Wednesday, July 17, 2013

The World Bank is bringing back big, bad dams

From The Guardian:

In the 1950s and '60s, huge hydropower projects such as the Kariba, Akosombo and Inga dams were supposed to modernise poor African countries almost overnight. It didn't work out this way. As the independent World Commission on Dams found, such big, complex schemes cost far more but produce less energy than expected. Their primary beneficiaries are mining companies and aluminium smelters, while Africa's poor have been left high and dry.
The Inga 1 and 2 dams on the Congo River are a case in point.

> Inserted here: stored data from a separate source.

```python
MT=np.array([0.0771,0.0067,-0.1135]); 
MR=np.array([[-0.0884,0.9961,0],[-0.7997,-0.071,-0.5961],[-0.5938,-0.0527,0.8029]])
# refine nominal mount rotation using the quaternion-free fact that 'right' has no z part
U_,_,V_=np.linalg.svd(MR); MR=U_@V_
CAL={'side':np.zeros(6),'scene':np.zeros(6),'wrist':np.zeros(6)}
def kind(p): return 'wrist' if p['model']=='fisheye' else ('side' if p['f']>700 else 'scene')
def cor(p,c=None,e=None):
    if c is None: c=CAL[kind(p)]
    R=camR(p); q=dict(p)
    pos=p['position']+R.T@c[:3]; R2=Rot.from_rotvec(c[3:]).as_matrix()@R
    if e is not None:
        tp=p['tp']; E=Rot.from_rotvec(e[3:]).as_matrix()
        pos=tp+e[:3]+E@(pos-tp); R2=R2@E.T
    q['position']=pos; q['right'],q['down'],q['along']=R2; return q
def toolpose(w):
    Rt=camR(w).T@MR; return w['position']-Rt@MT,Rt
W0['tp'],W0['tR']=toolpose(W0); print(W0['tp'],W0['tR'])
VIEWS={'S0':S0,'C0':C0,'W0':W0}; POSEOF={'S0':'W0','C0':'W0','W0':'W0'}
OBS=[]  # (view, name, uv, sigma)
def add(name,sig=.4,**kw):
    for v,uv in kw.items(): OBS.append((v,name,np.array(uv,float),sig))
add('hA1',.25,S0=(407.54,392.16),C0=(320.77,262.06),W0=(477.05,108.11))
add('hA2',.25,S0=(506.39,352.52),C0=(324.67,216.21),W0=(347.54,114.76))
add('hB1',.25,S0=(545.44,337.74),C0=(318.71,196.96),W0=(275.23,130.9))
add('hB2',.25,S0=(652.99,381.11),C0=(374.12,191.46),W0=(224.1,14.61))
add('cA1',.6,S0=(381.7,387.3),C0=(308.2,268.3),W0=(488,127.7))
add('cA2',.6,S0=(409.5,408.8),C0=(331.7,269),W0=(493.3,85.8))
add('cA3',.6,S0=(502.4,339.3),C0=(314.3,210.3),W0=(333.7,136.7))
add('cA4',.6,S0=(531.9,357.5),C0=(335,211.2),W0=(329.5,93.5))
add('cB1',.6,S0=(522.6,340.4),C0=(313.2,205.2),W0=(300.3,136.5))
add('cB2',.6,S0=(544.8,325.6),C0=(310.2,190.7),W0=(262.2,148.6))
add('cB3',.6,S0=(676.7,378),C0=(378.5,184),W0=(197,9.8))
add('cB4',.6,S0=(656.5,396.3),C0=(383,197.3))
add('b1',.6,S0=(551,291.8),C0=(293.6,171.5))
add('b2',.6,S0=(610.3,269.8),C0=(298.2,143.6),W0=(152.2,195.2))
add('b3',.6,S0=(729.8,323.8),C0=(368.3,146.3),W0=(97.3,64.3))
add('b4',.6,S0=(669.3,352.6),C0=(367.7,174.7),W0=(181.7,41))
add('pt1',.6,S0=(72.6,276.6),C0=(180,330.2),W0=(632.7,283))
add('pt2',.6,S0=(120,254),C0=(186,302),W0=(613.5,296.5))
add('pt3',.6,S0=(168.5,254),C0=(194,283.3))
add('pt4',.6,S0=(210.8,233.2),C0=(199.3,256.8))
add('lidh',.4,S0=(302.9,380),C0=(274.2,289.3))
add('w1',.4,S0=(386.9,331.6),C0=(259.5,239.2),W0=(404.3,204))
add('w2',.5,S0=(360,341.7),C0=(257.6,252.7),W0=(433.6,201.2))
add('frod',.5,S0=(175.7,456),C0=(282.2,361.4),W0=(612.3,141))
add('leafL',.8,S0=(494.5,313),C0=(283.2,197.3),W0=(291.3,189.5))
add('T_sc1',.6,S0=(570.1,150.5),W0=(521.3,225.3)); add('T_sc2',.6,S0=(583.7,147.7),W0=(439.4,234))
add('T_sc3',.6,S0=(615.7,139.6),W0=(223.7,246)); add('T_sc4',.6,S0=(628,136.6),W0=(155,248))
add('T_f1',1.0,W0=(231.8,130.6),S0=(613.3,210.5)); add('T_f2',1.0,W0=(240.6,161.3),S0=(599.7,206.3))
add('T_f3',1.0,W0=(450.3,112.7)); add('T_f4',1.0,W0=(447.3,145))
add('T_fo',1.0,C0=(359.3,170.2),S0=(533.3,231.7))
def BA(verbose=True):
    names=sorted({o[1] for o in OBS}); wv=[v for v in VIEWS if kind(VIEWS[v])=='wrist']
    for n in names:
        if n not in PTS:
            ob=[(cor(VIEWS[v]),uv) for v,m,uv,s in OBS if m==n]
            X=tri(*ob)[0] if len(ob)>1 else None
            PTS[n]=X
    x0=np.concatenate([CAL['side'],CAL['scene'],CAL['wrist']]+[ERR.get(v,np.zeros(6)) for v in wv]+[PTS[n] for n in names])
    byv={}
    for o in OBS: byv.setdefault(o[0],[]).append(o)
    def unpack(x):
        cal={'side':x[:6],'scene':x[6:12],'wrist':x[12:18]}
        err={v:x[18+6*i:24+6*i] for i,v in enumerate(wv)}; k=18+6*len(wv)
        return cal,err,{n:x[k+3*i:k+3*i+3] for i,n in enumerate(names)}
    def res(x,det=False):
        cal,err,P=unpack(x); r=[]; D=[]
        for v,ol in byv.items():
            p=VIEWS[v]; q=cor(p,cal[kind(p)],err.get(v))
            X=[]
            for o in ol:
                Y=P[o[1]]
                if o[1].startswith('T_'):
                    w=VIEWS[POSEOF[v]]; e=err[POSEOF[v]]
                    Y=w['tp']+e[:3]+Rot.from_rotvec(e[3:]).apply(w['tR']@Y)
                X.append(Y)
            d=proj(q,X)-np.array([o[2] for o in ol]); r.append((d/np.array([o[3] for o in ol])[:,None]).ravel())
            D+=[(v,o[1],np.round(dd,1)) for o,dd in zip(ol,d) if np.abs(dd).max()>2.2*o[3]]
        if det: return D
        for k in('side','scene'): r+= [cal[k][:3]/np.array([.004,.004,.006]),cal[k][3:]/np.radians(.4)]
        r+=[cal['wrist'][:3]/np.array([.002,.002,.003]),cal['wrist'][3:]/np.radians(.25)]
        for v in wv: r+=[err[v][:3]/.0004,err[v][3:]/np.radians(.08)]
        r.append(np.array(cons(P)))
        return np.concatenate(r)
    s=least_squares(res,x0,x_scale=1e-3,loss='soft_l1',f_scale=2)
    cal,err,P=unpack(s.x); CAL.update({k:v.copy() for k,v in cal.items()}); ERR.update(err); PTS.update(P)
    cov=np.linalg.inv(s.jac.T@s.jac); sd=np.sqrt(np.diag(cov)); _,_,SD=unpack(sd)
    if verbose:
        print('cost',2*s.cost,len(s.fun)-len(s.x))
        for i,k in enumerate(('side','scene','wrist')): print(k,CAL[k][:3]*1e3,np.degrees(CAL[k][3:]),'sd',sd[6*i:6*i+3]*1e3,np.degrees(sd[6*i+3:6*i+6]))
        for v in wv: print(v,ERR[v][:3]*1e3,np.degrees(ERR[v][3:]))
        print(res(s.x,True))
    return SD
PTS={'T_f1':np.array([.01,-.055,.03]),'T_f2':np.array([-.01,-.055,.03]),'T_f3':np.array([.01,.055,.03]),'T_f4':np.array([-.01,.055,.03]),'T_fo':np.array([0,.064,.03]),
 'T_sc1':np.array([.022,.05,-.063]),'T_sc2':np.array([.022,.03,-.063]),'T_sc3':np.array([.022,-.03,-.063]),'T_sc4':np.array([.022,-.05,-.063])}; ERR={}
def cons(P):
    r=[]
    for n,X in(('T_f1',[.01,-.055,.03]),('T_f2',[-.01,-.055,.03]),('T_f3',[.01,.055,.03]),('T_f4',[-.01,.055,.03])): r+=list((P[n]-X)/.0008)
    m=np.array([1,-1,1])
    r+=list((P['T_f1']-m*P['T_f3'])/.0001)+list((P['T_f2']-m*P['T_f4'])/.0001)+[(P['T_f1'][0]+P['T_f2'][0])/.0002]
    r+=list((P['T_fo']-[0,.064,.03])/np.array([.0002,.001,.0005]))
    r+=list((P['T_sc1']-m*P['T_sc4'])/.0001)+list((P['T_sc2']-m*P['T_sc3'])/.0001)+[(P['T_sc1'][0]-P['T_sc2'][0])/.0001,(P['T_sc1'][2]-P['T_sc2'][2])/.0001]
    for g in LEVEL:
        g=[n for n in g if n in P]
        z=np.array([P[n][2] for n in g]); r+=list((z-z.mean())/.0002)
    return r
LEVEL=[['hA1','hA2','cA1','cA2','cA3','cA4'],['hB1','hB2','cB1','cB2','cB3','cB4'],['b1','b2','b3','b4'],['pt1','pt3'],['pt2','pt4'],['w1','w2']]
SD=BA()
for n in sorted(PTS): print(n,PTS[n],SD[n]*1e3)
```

After donors have spent billions of dollars on them, 85% of the electricity in the Democratic Republic of Congo is used by high-voltage consumers but less than 10% of the population has access to electricity. The communities displaced by the Inga and Kariba dams continue to fight for their compensation and economic rehabilitation after 50 years. Instead of offering a shortcut to prosperity, such projects have become an albatross on Africa's development. Large dams have also helped turn freshwater into the ecosystem most affected by species extinction.

Under public pressure, the World Bank and other financiers largely withdrew from funding large dams in the mid-1990s. For nearly 20 years, the bank has supported mid-sized dams and rehabilitated existing hydropower projects instead.

Following a trend set by new financiers from China and Brazil, the World Bank now wants to return to supporting mega-dams that aim to transform whole regions.